My view is that what path the Court takes will largely depend upon how many States formally support Texas.  If it’s only Texas, Louisiana and one or two others then the court may be inclined to take a minimalist approach.  But if 15 or 20 States sign on then SCOTUS may see this as evidence that vast swathes of the country have no confidence in the fairness of the recent election and it will be more inclined to nullify election results and put this squarely in the lap of Congress.  The fact that there are a half-dozen or so other states apparently joining, including Florida (so 2 of the 3 most populous states in the Union) gives credence to the view that the legitimacy of this election is seriously in doubt and the Court must act.  

Lastly there’s no way GEOTUS did not know that this lawsuit was in the pipeline, nor that states other than  Texas would be signing on.   The fact that he recently appeared at a Rally in Georgia confirms this in my view.   The more Americans get fired up and bombard there state and congressional politicians with demands that they honour the will of the voter, the more likely additional states will sign on to Texas’ lawsuit, and the more GOP state legislators and congresscritters will find enough backbone to do the right thing.  Of course even if SCOTUS puts this in the lap of Congress or State legislatures this does not guarantee Donald Trump will be returned as President.  There’s nothing as feckless as a GOP politico being promised by Immigration lobbyists, big tech, and the Chamber of Commerce that the Benjamins will flow and that he’s got a great future as a Senator/Governor/President if he takes the statesman-like approach and ignores the yokels who voted for him.  That said from a legal perspective, the outcome of the election looks a lot less certain than it did 24 hours ago.

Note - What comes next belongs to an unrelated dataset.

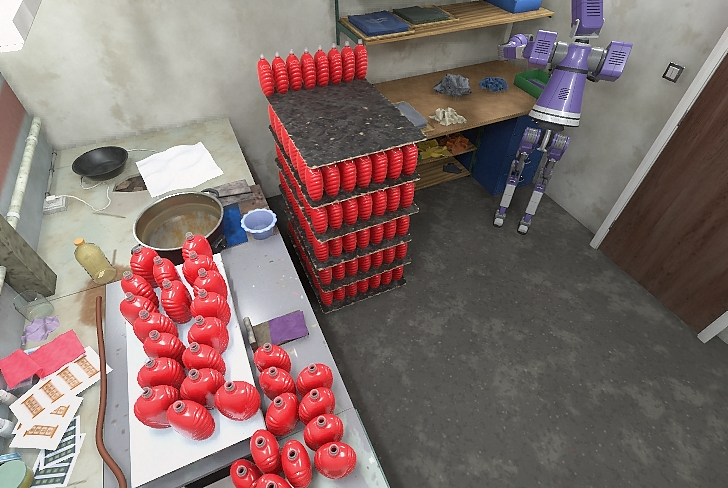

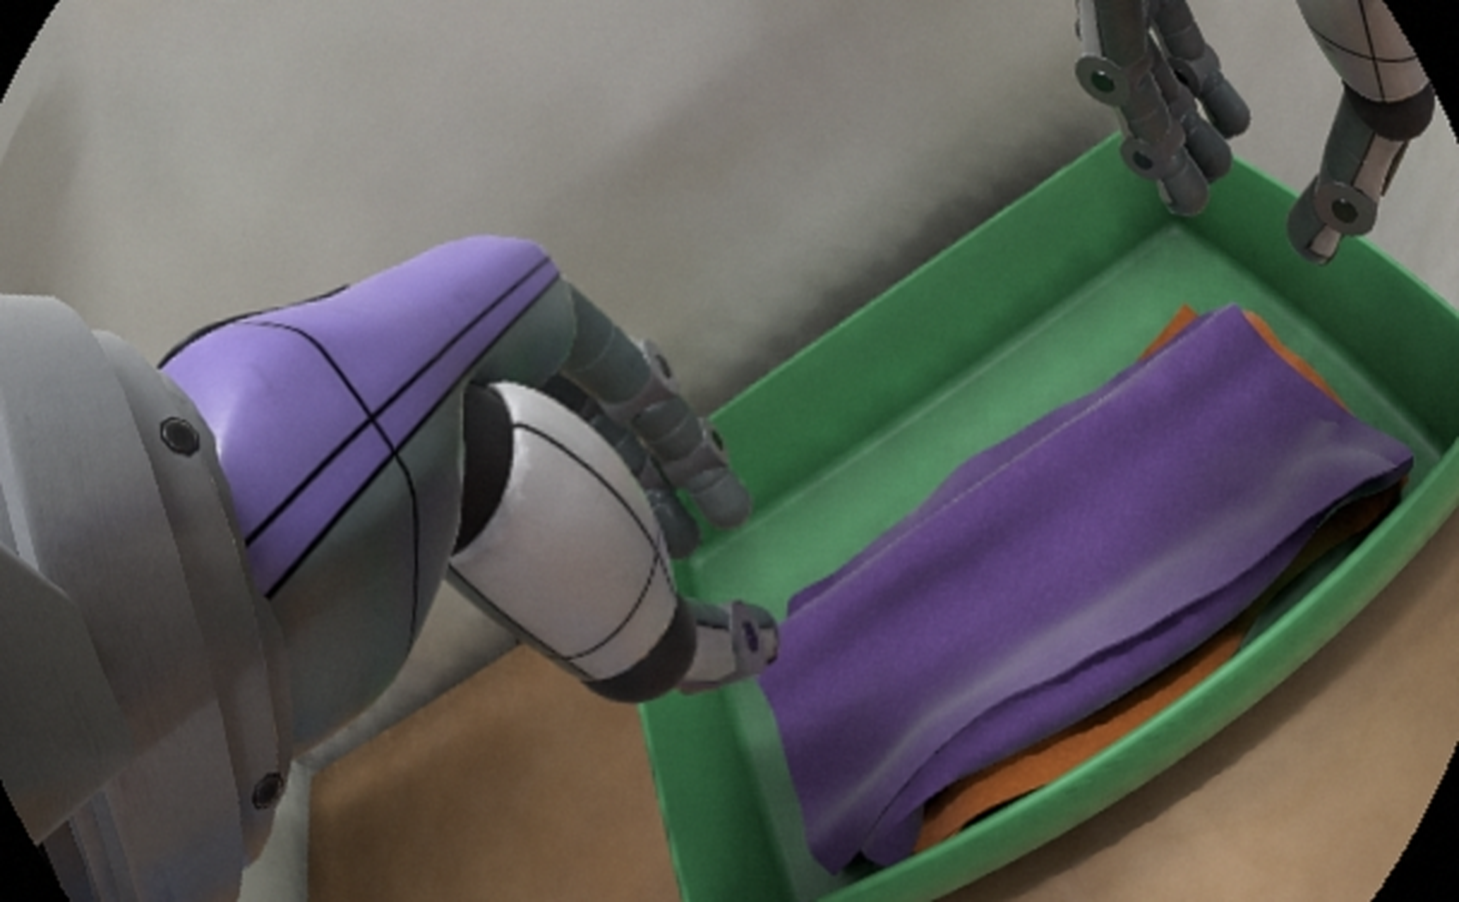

While I obviously welcome the idea of President Trump winning through the courts, don’t forget that this is only the second of his three primary options, and it may not even be his preferred one. Then again, as Sun Tzu teaches, the best victories are those that don’t require taking the field.

UPDATE: 17 States have signed on. Alabama, Arkansas, Florida, Indiana, Kansas, Louisiana, Mississippi, Missouri, Montana, Nebraska, North Dakota, Oklahoma, South Carolina, South Dakota, Tennessee, Utah and West Virginia.

UPDATE: Arizona and Alaska too. Looks like we’re at the lawyer’s magic 20 States.